The costs associated with online trading are an important factor to account for because they will directly impact metrics such as net returns. 

This could, in turn, impact how quickly and efficiently a trader is able to realise their financial goals. 

For this reason, Eskinazi recommends that traders factor these costs into their trading plan and, where necessary, consult with their broker on how to manage them and keep them as low as possible.

“Where trading costs are concerned, transparency is key,” he said.

“By providing traders with cost breakdowns and information upfront, we can empower them to make informed decisions, avoid unnecessary outlays and improve customer satisfaction.”

Eskinazi outlined three costs that traders often overlook but should be aware of.

Understanding spreads

Forex traders usually keep a close eye on the spreads – a cost paid to the broker every time someone executes a trade. 

Eskinazi warned that even a small spread could add up over multiple trades and impact overall profitability.

Simply put, the spread is the difference between the buying (bid) and selling (ask) price of a currency pair. 

“It’s essentially the cost of entering a trade and is usually measured in pips,” he explained. 

A pip, or ‘percentage in point,’ is the smallest unit of price movement in forex trading and represents a fractional change in the exchange rate

For example, consider a scenario in which the currency pair is USD/ZAR, where the bid price is 18.50 ZAR, and the ask price is 18.55 ZAR. In this case, the spread would be 0.05 ZAR – or 500 pips.

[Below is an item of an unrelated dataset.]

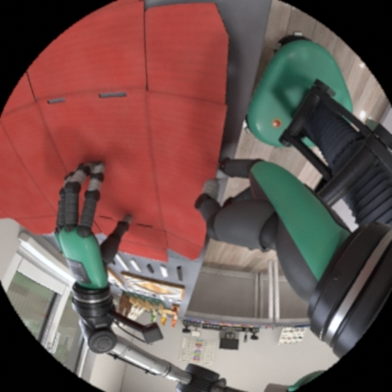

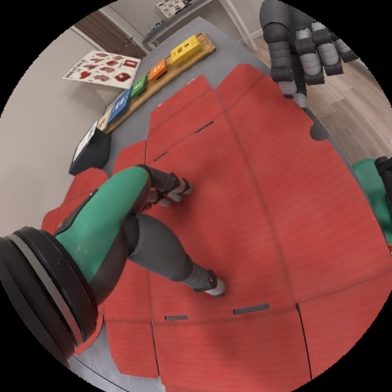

If the trader wants to buy 10,000 USD worth of ZAR at the asking price of 18.55 ZAR, the total cost of their opening position would be 185,500 ZAR. 

If the trader later decides to sell the 10,000 USD at the running bid rate of 18.50 ZAR, the total received would be 185,000 ZAR. In this case, the spread cost would be 500 ZAR, which would be the broker’s fee for facilitating the trade.

Therefore, knowing the spread before initiating the trade can significantly affect the level of profit realised. 

“By understanding and accounting for the spread, traders can better manage their trading strategies and potential profits,” Eskinazi said. 

Broker commission

Another cost that traders need to be aware of is trading commission, which is a charge deducted when opening a trade. 

Depending on the platform, commission is typically charged either ‘per million’ or ‘per traded lot’.

Eskinazi explained that traders often overlook commission costs because they are not immediately deducted from their account balance.

“But these costs can add up quickly, so it’s definitely something to look into before forming a relationship with a broker,” he said. 

“It’s also important for traders to compare the spread cost with the commission cost because, in some cases, they may be inversely related. In other words, when spreads are very low, commission structures may be very high.”

Inactivity and withdrawal fees

Two lesser-known fees that are often not accounted for when traders review their costs are inactivity and withdrawal fees. 

Inactivity fees refer to a case where some brokers charge traders a fee if they do not initiate a trade for a specific time period. The size of this fee and the applicable period typically vary quite widely from broker to broker.

Withdrawal fees are charged when traders withdraw funds from their brokerage accounts. Most brokers charge a fee that is either fixed or commensurate with the amount being withdrawn. 

“In most cases, this is done to cover any relevant processing fees and to discourage frequent withdrawals,” Eskinazi explained.